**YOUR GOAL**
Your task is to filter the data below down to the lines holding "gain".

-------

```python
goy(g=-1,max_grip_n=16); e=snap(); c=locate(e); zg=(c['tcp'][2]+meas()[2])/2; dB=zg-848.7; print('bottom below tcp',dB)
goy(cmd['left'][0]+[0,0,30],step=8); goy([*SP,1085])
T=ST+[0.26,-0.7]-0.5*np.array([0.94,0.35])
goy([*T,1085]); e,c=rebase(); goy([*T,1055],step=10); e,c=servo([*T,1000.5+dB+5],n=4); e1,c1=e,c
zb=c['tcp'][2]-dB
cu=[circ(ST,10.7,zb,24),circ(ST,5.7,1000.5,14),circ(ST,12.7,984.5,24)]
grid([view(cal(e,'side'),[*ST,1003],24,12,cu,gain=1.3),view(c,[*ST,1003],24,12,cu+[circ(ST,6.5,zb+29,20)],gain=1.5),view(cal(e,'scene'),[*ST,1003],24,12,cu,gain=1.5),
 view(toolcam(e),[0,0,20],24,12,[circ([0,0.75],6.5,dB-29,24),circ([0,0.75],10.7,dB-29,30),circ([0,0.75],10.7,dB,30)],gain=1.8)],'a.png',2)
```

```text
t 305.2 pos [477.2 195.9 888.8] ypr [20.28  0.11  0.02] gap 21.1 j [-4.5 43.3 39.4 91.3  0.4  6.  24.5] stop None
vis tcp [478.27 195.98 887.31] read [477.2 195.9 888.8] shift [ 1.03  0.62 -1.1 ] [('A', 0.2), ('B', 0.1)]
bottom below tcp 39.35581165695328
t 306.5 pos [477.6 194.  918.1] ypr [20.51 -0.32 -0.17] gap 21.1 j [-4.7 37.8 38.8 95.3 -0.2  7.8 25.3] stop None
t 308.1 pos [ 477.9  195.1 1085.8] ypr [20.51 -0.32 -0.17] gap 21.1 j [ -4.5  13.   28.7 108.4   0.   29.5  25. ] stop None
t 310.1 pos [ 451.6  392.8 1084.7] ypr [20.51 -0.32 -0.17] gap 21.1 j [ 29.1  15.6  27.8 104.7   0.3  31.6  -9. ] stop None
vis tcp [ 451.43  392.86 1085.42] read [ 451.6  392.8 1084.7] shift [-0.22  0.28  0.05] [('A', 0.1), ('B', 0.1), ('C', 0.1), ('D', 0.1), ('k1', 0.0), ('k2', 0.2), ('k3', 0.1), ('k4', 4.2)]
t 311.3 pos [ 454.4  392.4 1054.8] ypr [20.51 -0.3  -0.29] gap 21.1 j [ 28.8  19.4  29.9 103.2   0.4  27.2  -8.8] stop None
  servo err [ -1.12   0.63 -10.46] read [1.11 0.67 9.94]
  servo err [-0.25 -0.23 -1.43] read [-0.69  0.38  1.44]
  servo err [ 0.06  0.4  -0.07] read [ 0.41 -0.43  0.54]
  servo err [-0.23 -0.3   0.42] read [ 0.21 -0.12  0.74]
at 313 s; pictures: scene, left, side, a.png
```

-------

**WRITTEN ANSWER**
grid([view(cal(e,'side'),[*ST,1003],24,12,cu,gain=1.3),view(c,[*ST,1003],24,12,cu+[circ(ST,6.5,zb+29,20)],gain=1.5),view(cal(e,'scene'),[*ST,1003],24,12,cu,gain=1.5),
 view(toolcam(e),[0,0,20],24,12,[circ([0,0.75],6.5,dB-29,24),circ([0,0.75],10.7,dB-29,30),circ([0,0.75],10.7,dB,30)],gain=1.8)],'a.png',2)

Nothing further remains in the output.